To assist in following the World Cup Finals, now consuming South Africa:
- World Cup finals will debut a new and controversial ball.
- Each finals game is to be accompanied by swarms of tuneless plastic trumpets.
- Commentators, if English-speaking, must mention Maradona’s ‘hand of God’ goal from last century.
- The hosts of World Cup finals will play better than their world ranking will suggest.
- The favourite team of the finals will have an attacking focus, the winning team will have a defensive formation. (This law enacted in the mid-1970s.)
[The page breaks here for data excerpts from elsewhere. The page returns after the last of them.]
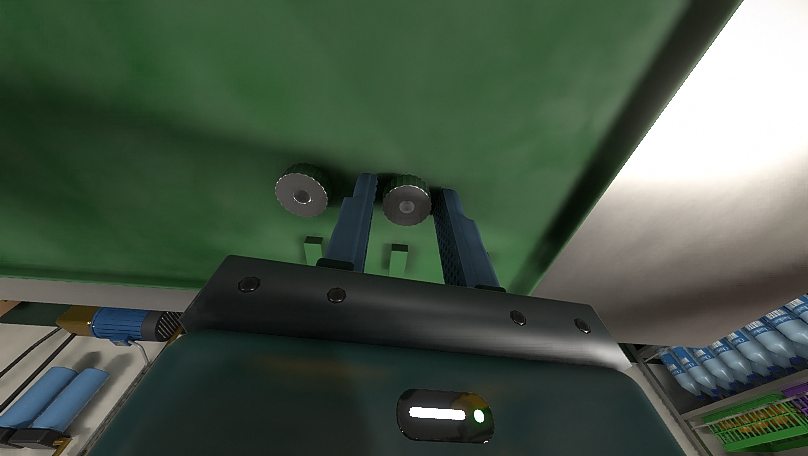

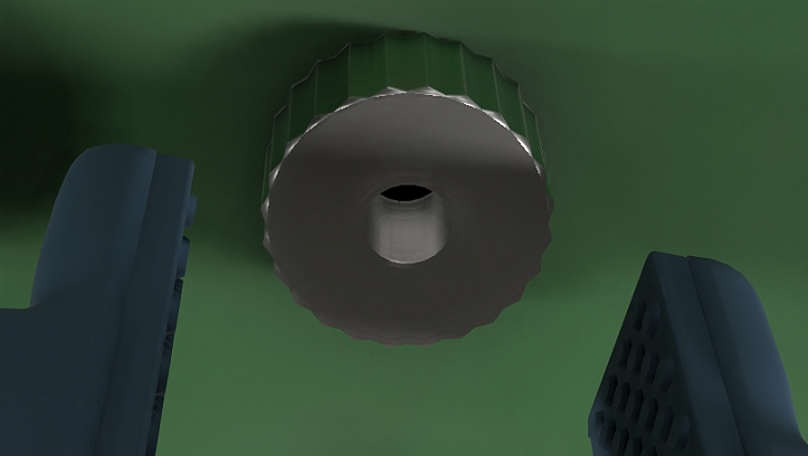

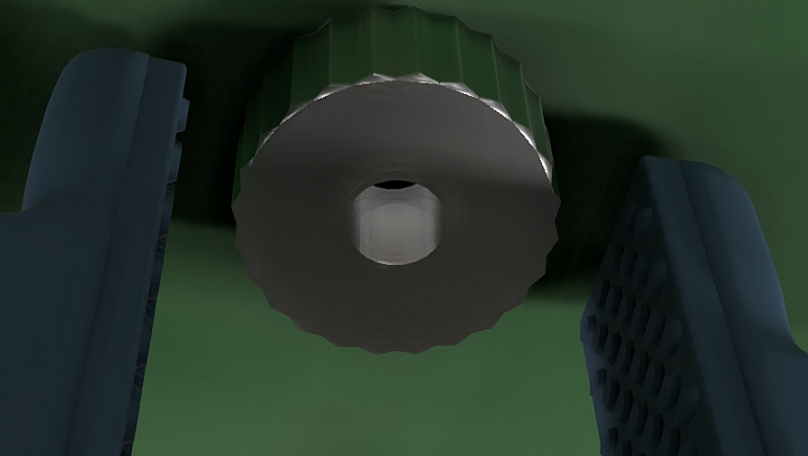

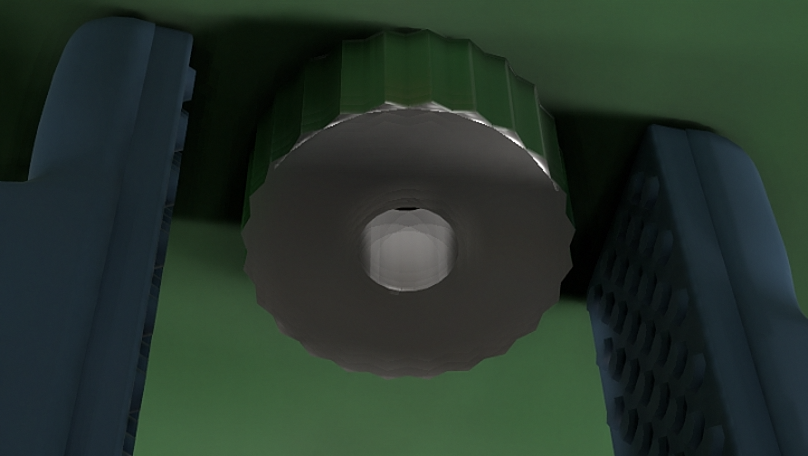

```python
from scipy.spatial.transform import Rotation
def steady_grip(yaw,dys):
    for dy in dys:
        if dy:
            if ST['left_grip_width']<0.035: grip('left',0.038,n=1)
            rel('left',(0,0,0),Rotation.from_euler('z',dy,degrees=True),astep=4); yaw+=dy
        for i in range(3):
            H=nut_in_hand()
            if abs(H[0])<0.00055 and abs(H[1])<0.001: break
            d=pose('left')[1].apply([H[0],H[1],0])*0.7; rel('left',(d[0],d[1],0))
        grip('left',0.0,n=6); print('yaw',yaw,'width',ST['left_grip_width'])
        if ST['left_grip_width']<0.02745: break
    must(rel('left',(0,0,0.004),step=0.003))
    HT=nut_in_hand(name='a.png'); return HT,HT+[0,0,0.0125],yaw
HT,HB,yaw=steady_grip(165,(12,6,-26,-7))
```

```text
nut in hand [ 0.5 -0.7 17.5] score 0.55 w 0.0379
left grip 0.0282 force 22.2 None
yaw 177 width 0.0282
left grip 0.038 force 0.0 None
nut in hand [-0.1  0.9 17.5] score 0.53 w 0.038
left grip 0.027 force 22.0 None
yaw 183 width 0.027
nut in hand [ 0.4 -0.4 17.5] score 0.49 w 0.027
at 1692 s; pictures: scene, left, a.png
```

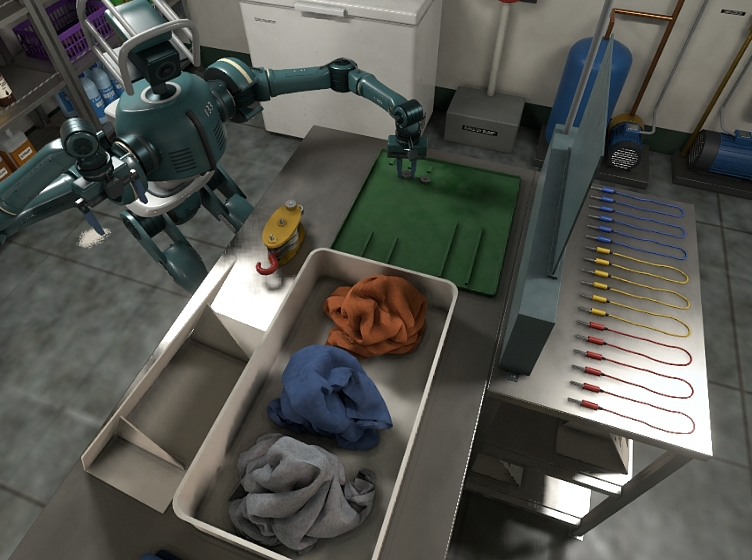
- Football being a professional sport, a number of experts will tally the worth (so-called) of teams such as Argentina, Spain and Italy. No one will bother to do this for Australia.
- There will be at least one tear-filled red-card/yellow-card tragedy: a player booked will recognise that he is thereby ineligible for the next match.
- England will dream of 1966, but experience the same tabloid headlines as usual (‘Shame’, ‘Cup empty again’, ‘England expects … heads to roll’, etc).
- Semi-finals will produce better football than the final.
- Though players will constantly claim a throw-in or corner kick when not warranted, they will still fume in outrage when an important decision goes against them. It’s not hypocrisy, it’s a failure of refereeing.
- Lasting images will be of exquisite skill and of the beautiful game showing off its best moments.